Microsoft has spent the past two years adding flashy new productivity features to Teams, and now the company is overhauling how the fundamentals work thanks to AI. We’ve all been on a call where someone has poor room acoustics making it hard to hear them, or seen two people try to talk at the same time creating an awkward “no, you go ahead” moment. Microsoft’s new AI-powered voice quality improvements should improve or even eliminate these day-to-day annoyances.

Microsoft is now using a machine learning models to improve room acoustics so you’ll no longer sound like you’re hiding in a cave. “While we have been trying our best with digital signal processing to do a really good job in Teams, we have now started using machine learning for the first time to build echo cancellation where you can truly reduce echo from all the different devices,” explains Robert Aichner, a principal program manager for intelligent conversation and communications cloud at Microsoft, in an interview with The Verge.

Microsoft has been testing this for months, measuring its models in the real world to ensure Teams users are noticing the echo reduction and improvements in call quality. The software maker used 30,000 hours of speech to help train its models, and captured thousands of devices through crowd sourcing where Teams users are paid to record their voice and playback audio from their device.

“We also simulate about 100,000 different rooms... the room acoustics play a big role in echo cancellation,” says Aichner. The result is big improvements in call audio quality, and an elimination of echo that also allows multiple people to speak at the same time. You can see all of the improvements in action in the video above.

If Teams detects sound is bouncing or reverberating in a room resulting in shallow audio, the model will also convert captured audio and process it to make it sound like Teams participants are speaking into a close-range microphone instead of an echoey mess.

The most impressive part is the ability for people to interrupt each other on Teams calls now, without the awkward overlap where you can’t hear the other person due to the echo. Microsoft is now shipping all this work in Teams, alongside the improvements it has made with AI-based noise suppression previously. All of the processing is done locally on client devices, instead of the cloud.

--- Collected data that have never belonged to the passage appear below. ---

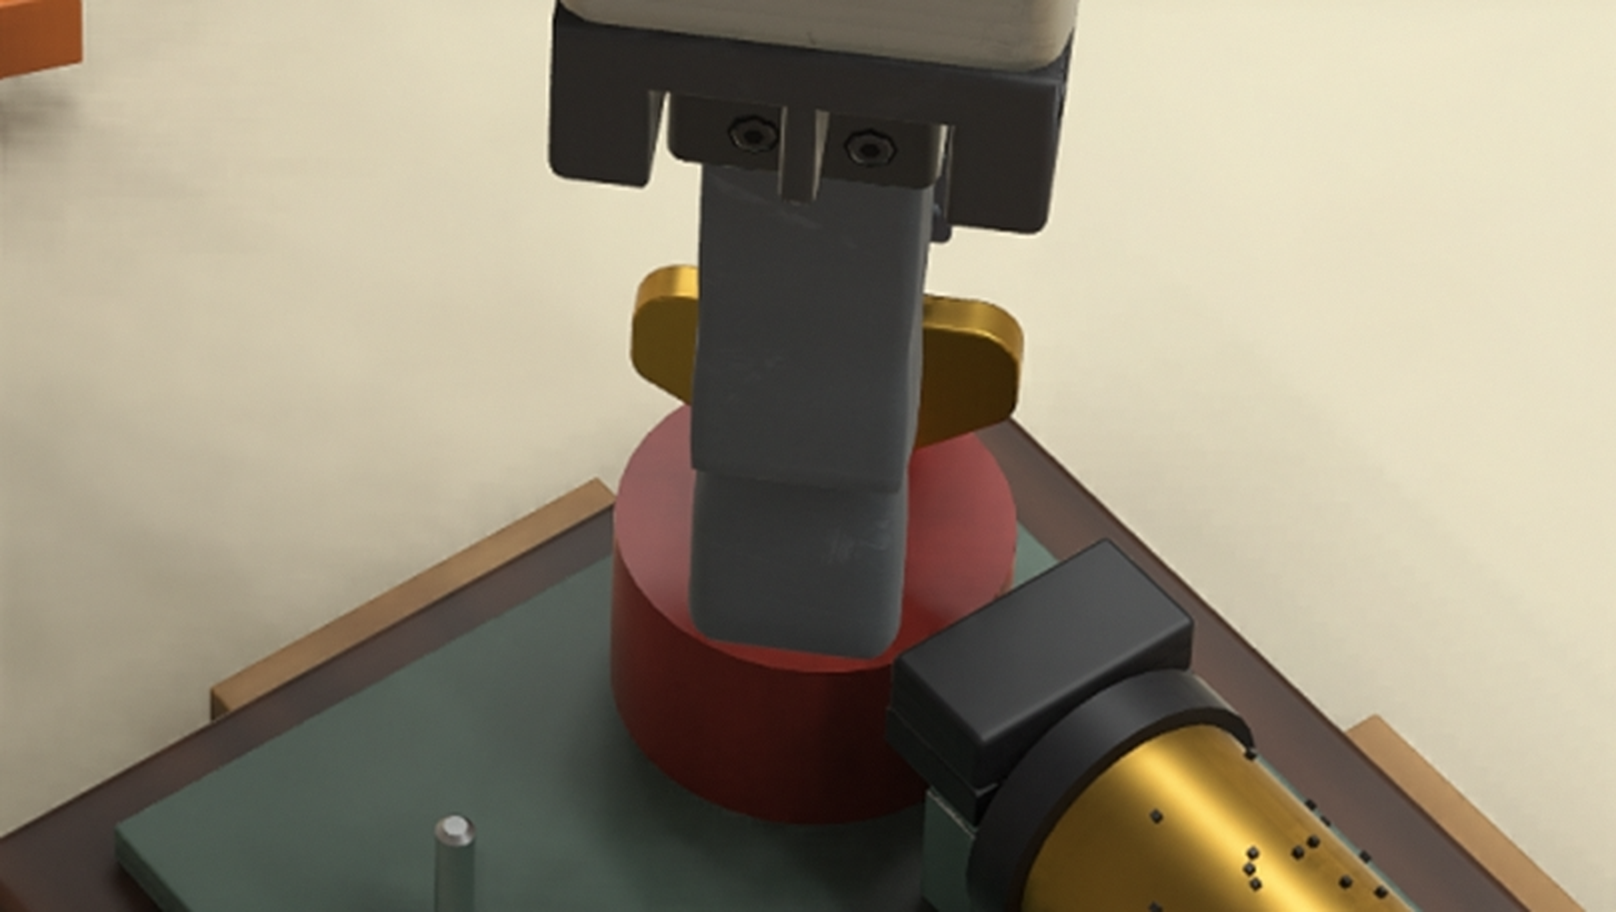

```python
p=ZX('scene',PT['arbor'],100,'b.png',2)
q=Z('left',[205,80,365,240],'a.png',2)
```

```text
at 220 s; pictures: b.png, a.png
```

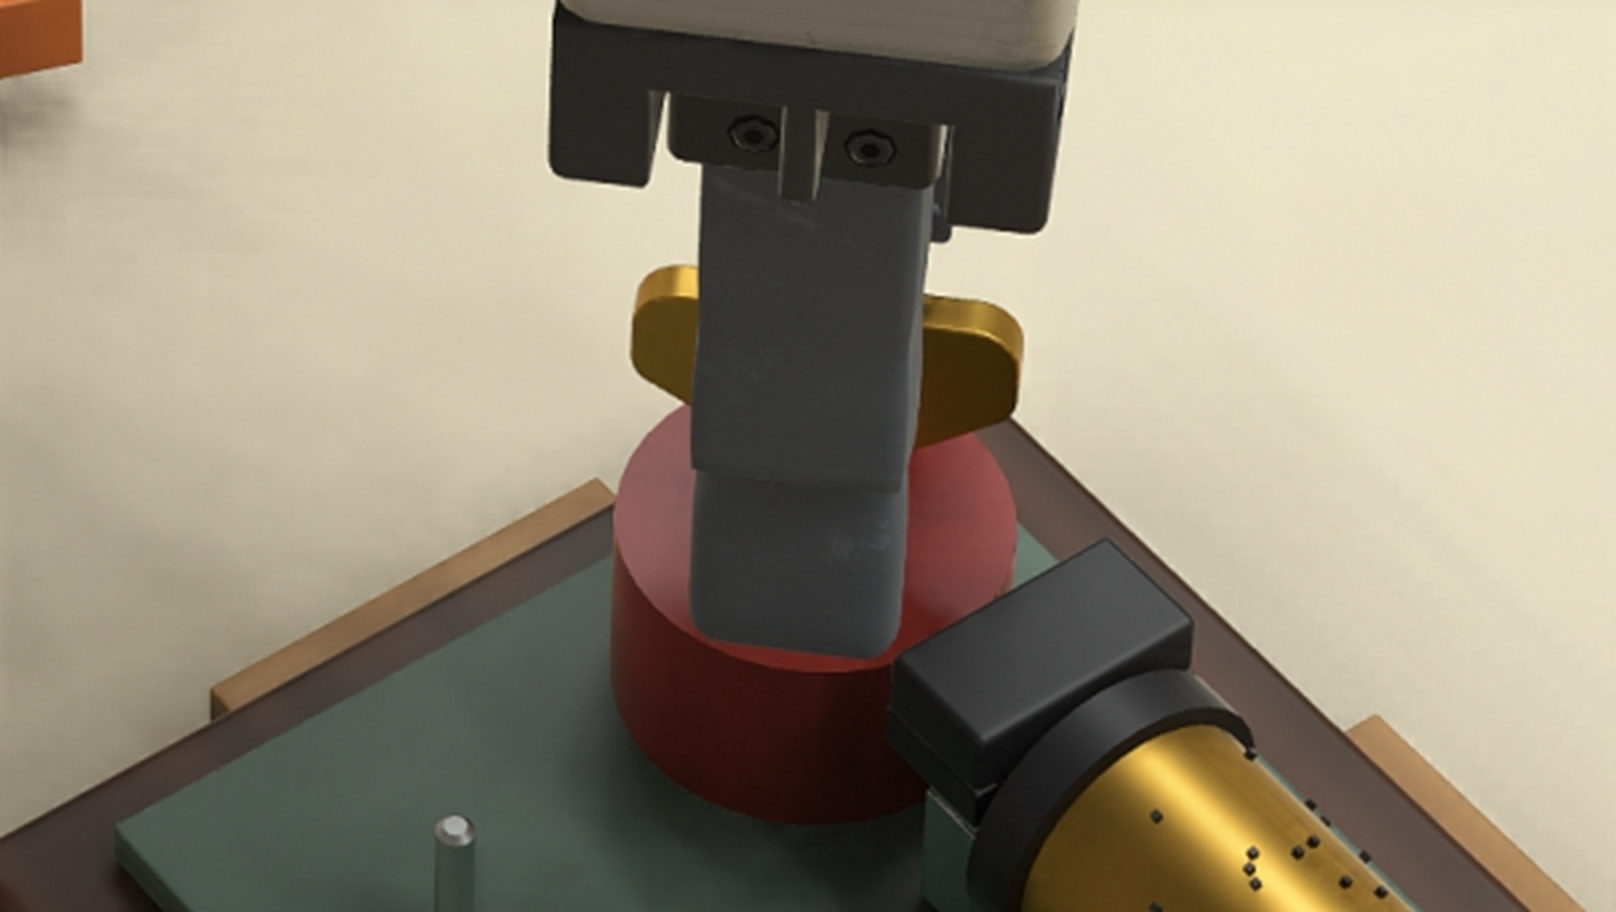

“We said we want to do it on the client, because the cloud is still expensive if you want to do every call processed in the cloud... and obviously we’d have to pass that cost onto the customer,” explains Aichner. That would mean potentially restricting these important Teams improvements to paying customers, and the on-device route means features like noise suppression are available on 90 percent of devices using Teams.

All of these new Microsoft Teams improvements are now live, alongside some real-time screen optimizations for text in videos and AI-based improvements to bandwidth constraints during video or screen-sharing calls.